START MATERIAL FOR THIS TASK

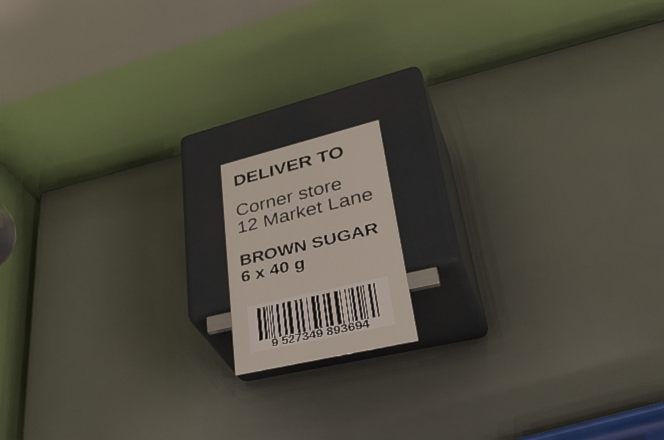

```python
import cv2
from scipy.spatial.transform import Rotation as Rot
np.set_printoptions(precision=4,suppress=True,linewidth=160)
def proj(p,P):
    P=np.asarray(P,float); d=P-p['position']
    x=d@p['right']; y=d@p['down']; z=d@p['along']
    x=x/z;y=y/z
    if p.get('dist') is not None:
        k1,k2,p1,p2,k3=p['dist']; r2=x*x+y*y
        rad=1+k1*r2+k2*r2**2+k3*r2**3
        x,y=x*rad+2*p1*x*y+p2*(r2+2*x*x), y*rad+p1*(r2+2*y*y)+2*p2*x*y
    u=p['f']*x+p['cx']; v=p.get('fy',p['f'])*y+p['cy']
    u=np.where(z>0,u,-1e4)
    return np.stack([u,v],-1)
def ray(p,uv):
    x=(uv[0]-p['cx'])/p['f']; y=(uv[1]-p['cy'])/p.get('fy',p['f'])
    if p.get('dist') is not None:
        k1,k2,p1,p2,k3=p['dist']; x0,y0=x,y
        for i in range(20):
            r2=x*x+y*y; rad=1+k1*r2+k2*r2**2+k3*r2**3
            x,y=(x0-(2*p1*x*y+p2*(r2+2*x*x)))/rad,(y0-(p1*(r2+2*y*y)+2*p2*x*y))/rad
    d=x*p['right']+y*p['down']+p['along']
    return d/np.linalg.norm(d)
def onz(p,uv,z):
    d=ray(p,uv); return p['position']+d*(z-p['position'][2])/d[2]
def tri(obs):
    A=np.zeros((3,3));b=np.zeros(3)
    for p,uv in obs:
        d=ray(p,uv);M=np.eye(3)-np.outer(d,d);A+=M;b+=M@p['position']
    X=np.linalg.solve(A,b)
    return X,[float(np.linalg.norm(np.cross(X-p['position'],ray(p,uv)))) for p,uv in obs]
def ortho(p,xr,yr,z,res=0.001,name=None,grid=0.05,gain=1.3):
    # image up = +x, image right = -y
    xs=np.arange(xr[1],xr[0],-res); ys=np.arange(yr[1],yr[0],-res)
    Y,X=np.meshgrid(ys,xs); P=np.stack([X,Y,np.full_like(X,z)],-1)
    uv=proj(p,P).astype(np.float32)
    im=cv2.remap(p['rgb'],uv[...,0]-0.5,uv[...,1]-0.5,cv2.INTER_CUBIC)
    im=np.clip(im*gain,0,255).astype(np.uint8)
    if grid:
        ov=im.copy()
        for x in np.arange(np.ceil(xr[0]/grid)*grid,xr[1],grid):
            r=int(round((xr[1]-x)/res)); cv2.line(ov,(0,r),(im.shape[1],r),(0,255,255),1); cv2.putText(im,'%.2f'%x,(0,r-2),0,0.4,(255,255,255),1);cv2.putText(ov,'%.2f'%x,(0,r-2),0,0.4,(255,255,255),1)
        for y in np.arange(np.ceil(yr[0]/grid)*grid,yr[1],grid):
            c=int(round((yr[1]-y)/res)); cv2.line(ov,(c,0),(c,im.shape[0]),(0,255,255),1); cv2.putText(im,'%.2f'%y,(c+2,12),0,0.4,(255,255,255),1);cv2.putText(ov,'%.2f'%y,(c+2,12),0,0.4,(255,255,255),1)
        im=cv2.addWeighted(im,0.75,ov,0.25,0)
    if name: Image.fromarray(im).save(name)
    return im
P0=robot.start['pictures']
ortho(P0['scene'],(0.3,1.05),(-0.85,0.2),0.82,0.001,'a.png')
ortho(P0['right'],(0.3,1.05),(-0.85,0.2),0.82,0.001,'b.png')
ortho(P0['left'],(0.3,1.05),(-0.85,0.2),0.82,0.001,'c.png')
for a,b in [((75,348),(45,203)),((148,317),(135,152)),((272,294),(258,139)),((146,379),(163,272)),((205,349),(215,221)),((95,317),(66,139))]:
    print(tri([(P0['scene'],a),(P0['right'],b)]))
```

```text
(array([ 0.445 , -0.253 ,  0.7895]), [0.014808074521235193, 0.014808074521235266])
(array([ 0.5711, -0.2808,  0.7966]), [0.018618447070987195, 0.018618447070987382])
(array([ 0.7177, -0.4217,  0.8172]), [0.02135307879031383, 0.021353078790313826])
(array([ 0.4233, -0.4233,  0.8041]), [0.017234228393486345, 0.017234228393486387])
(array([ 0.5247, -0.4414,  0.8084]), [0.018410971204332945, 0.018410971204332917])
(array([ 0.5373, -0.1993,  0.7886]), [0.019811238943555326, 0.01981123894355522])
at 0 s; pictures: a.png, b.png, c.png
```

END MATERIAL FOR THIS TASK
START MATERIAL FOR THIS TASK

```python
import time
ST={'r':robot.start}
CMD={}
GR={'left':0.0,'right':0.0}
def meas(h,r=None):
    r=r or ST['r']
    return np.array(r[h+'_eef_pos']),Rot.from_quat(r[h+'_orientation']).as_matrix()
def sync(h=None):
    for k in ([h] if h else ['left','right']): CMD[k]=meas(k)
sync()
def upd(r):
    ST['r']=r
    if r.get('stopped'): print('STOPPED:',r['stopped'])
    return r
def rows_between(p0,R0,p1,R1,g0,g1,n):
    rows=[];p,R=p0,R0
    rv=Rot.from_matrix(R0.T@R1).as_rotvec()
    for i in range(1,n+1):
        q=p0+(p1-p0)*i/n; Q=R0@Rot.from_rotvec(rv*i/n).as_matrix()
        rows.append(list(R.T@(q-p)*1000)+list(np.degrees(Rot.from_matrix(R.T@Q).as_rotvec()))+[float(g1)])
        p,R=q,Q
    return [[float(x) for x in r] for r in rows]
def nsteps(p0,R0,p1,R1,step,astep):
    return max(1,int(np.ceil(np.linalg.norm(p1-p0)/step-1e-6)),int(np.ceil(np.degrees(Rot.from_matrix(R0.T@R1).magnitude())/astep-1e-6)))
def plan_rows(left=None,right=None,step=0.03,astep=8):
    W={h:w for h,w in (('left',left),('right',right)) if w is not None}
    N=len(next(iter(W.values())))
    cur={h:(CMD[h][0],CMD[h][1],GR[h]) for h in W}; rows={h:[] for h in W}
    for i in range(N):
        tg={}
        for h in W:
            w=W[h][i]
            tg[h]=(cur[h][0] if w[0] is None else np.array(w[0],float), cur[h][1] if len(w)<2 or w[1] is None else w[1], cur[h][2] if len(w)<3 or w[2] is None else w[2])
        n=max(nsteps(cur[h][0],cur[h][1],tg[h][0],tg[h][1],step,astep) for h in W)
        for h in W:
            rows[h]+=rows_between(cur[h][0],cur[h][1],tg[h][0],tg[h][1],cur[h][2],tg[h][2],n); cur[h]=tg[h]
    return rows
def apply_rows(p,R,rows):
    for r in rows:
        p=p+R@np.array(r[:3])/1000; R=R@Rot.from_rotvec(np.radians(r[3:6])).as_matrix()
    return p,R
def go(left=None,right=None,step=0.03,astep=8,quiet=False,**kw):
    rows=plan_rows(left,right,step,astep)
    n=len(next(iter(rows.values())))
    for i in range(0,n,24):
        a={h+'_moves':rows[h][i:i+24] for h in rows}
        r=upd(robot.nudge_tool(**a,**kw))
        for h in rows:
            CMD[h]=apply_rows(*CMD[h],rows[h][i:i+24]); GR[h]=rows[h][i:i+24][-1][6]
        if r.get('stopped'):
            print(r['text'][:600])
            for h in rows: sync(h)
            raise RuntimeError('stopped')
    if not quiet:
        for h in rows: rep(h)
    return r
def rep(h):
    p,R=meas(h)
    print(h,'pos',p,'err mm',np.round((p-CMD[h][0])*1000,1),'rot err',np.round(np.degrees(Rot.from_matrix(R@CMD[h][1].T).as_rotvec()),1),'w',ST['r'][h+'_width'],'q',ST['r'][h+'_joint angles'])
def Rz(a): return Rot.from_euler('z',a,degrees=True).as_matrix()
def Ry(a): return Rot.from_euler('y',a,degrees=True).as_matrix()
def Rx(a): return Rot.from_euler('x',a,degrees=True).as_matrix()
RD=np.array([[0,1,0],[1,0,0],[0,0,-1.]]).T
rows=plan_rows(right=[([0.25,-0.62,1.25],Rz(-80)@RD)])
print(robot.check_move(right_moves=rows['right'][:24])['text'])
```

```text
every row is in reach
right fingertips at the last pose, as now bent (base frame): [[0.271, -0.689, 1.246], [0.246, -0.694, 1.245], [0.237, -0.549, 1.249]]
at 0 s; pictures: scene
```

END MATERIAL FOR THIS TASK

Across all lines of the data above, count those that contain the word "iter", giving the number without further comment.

2